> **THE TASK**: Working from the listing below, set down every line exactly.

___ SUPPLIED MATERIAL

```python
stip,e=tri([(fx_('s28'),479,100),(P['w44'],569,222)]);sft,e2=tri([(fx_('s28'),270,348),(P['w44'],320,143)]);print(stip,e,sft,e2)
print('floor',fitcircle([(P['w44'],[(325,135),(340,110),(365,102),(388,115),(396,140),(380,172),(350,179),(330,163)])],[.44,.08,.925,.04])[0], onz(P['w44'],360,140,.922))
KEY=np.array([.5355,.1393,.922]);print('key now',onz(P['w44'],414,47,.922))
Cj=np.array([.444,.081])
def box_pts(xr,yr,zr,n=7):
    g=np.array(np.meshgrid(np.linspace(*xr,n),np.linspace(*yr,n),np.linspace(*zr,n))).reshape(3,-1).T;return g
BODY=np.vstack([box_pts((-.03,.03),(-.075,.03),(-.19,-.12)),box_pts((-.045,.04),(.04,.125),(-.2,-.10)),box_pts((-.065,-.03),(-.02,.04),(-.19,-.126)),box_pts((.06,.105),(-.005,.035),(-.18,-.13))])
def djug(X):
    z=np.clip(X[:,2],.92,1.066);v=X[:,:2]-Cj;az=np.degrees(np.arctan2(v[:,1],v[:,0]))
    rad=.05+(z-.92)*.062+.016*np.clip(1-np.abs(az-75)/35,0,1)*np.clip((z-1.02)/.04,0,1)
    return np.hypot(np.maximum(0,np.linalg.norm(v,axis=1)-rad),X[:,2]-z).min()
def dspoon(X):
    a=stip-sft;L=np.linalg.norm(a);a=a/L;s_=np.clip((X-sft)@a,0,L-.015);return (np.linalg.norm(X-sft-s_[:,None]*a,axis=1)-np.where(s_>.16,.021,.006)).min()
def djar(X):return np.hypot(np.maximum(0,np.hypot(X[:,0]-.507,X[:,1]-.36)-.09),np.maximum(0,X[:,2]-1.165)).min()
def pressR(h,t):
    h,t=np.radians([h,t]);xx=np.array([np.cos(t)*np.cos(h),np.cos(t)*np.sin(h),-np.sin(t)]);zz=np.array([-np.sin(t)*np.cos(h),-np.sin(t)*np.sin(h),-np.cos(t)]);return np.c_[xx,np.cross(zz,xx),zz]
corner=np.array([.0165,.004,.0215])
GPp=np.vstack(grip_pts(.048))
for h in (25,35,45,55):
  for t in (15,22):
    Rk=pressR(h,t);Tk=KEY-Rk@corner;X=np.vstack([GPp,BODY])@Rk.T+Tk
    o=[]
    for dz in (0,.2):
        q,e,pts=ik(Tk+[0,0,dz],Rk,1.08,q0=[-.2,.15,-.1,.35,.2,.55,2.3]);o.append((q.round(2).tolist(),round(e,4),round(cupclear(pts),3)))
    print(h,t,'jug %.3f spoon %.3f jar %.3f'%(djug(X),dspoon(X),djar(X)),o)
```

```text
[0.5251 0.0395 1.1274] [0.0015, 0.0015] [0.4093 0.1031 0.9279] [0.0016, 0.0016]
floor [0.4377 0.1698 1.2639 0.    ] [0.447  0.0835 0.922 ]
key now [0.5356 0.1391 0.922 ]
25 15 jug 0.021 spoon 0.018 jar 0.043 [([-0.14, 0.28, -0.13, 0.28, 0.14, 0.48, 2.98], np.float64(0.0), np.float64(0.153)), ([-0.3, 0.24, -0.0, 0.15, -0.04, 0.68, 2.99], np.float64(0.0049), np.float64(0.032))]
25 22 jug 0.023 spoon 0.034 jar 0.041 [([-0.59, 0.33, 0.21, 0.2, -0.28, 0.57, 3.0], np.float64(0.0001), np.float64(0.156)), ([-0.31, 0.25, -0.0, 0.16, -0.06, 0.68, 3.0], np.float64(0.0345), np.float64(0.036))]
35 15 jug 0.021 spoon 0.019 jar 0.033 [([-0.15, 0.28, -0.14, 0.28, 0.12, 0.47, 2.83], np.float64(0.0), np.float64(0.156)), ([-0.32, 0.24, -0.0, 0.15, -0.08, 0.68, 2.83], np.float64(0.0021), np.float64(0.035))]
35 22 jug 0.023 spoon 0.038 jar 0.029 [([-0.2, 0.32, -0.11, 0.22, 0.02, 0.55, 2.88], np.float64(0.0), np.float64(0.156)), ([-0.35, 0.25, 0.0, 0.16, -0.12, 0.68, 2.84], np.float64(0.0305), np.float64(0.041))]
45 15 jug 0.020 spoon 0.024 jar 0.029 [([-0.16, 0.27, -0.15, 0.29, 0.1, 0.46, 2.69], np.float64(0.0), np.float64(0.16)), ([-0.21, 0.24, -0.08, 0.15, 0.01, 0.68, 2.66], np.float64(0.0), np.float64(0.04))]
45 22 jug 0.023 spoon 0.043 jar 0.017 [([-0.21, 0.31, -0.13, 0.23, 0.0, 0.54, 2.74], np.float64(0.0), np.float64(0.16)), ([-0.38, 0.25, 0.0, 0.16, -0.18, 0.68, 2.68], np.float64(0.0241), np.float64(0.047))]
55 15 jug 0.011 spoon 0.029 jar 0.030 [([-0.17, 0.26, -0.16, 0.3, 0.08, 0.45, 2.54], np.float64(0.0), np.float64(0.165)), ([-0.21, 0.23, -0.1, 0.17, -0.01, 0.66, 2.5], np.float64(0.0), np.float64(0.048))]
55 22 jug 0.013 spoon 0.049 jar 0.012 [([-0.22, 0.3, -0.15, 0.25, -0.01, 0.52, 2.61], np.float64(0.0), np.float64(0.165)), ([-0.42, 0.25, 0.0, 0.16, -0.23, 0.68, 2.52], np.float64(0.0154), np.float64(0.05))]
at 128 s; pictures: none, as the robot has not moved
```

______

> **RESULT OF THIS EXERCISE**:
```python
stip,e=tri([(fx_('s28'),479,100),(P['w44'],569,222)]);sft,e2=tri([(fx_('s28'),270,348),(P['w44'],320,143)]);print(stip,e,sft,e2)
print('floor',fitcircle([(P['w44'],[(325,135),(340,110),(365,102),(388,115),(396,140),(380,172),(350,179),(330,163)])],[.44,.08,.925,.04])[0], onz(P['w44'],360,140,.922))
KEY=np.array([.5355,.1393,.922]);print('key now',onz(P['w44'],414,47,.922))
Cj=np.array([.444,.081])
def box_pts(xr,yr,zr,n=7):
    g=np.array(np.meshgrid(np.linspace(*xr,n),np.linspace(*yr,n),np.linspace(*zr,n))).reshape(3,-1).T;return g
BODY=np.vstack([box_pts((-.03,.03),(-.075,.03),(-.19,-.12)),box_pts((-.045,.04),(.04,.125),(-.2,-.10)),box_pts((-.065,-.03),(-.02,.04),(-.19,-.126)),box_pts((.06,.105),(-.005,.035),(-.18,-.13))])
def djug(X):
    z=np.clip(X[:,2],.92,1.066);v=X[:,:2]-Cj;az=np.degrees(np.arctan2(v[:,1],v[:,0]))
    rad=.05+(z-.92)*.062+.016*np.clip(1-np.abs(az-75)/35,0,1)*np.clip((z-1.02)/.04,0,1)
    return np.hypot(np.maximum(0,np.linalg.norm(v,axis=1)-rad),X[:,2]-z).min()
def dspoon(X):
    a=stip-sft;L=np.linalg.norm(a);a=a/L;s_=np.clip((X-sft)@a,0,L-.015);return (np.linalg.norm(X-sft-s_[:,None]*a,axis=1)-np.where(s_>.16,.021,.006)).min()
def djar(X):return np.hypot(np.maximum(0,np.hypot(X[:,0]-.507,X[:,1]-.36)-.09),np.maximum(0,X[:,2]-1.165)).min()
def pressR(h,t):
    h,t=np.radians([h,t]);xx=np.array([np.cos(t)*np.cos(h),np.cos(t)*np.sin(h),-np.sin(t)]);zz=np.array([-np.sin(t)*np.cos(h),-np.sin(t)*np.sin(h),-np.cos(t)]);return np.c_[xx,np.cross(zz,xx),zz]
corner=np.array([.0165,.004,.0215])
GPp=np.vstack(grip_pts(.048))
for h in (25,35,45,55):
  for t in (15,22):
    Rk=pressR(h,t);Tk=KEY-Rk@corner;X=np.vstack([GPp,BODY])@Rk.T+Tk
    o=[]
    for dz in (0,.2):
        q,e,pts=ik(Tk+[0,0,dz],Rk,1.08,q0=[-.2,.15,-.1,.35,.2,.55,2.3]);o.append((q.round(2).tolist(),round(e,4),round(cupclear(pts),3)))
    print(h,t,'jug %.3f spoon %.3f jar %.3f'%(djug(X),dspoon(X),djar(X)),o)
```

```text
[0.5251 0.0395 1.1274] [0.0015, 0.0015] [0.4093 0.1031 0.9279] [0.0016, 0.0016]
floor [0.4377 0.1698 1.2639 0.    ] [0.447  0.0835 0.922 ]
key now [0.5356 0.1391 0.922 ]
25 15 jug 0.021 spoon 0.018 jar 0.043 [([-0.14, 0.28, -0.13, 0.28, 0.14, 0.48, 2.98], np.float64(0.0), np.float64(0.153)), ([-0.3, 0.24, -0.0, 0.15, -0.04, 0.68, 2.99], np.float64(0.0049), np.float64(0.032))]
25 22 jug 0.023 spoon 0.034 jar 0.041 [([-0.59, 0.33, 0.21, 0.2, -0.28, 0.57, 3.0], np.float64(0.0001), np.float64(0.156)), ([-0.31, 0.25, -0.0, 0.16, -0.06, 0.68, 3.0], np.float64(0.0345), np.float64(0.036))]
35 15 jug 0.021 spoon 0.019 jar 0.033 [([-0.15, 0.28, -0.14, 0.28, 0.12, 0.47, 2.83], np.float64(0.0), np.float64(0.156)), ([-0.32, 0.24, -0.0, 0.15, -0.08, 0.68, 2.83], np.float64(0.0021), np.float64(0.035))]
35 22 jug 0.023 spoon 0.038 jar 0.029 [([-0.2, 0.32, -0.11, 0.22, 0.02, 0.55, 2.88], np.float64(0.0), np.float64(0.156)), ([-0.35, 0.25, 0.0, 0.16, -0.12, 0.68, 2.84], np.float64(0.0305), np.float64(0.041))]
45 15 jug 0.020 spoon 0.024 jar 0.029 [([-0.16, 0.27, -0.15, 0.29, 0.1, 0.46, 2.69], np.float64(0.0), np.float64(0.16)), ([-0.21, 0.24, -0.08, 0.15, 0.01, 0.68, 2.66], np.float64(0.0), np.float64(0.04))]
45 22 jug 0.023 spoon 0.043 jar 0.017 [([-0.21, 0.31, -0.13, 0.23, 0.0, 0.54, 2.74], np.float64(0.0), np.float64(0.16)), ([-0.38, 0.25, 0.0, 0.16, -0.18, 0.68, 2.68], np.float64(0.0241), np.float64(0.047))]
55 15 jug 0.011 spoon 0.029 jar 0.030 [([-0.17, 0.26, -0.16, 0.3, 0.08, 0.45, 2.54], np.float64(0.0), np.float64(0.165)), ([-0.21, 0.23, -0.1, 0.17, -0.01, 0.66, 2.5], np.float64(0.0), np.float64(0.048))]
55 22 jug 0.013 spoon 0.049 jar 0.012 [([-0.22, 0.3, -0.15, 0.25, -0.01, 0.52, 2.61], np.float64(0.0), np.float64(0.165)), ([-0.42, 0.25, 0.0, 0.16, -0.23, 0.68, 2.52], np.float64(0.0154), np.float64(0.05))]
at 128 s; pictures: none, as the robot has not moved
```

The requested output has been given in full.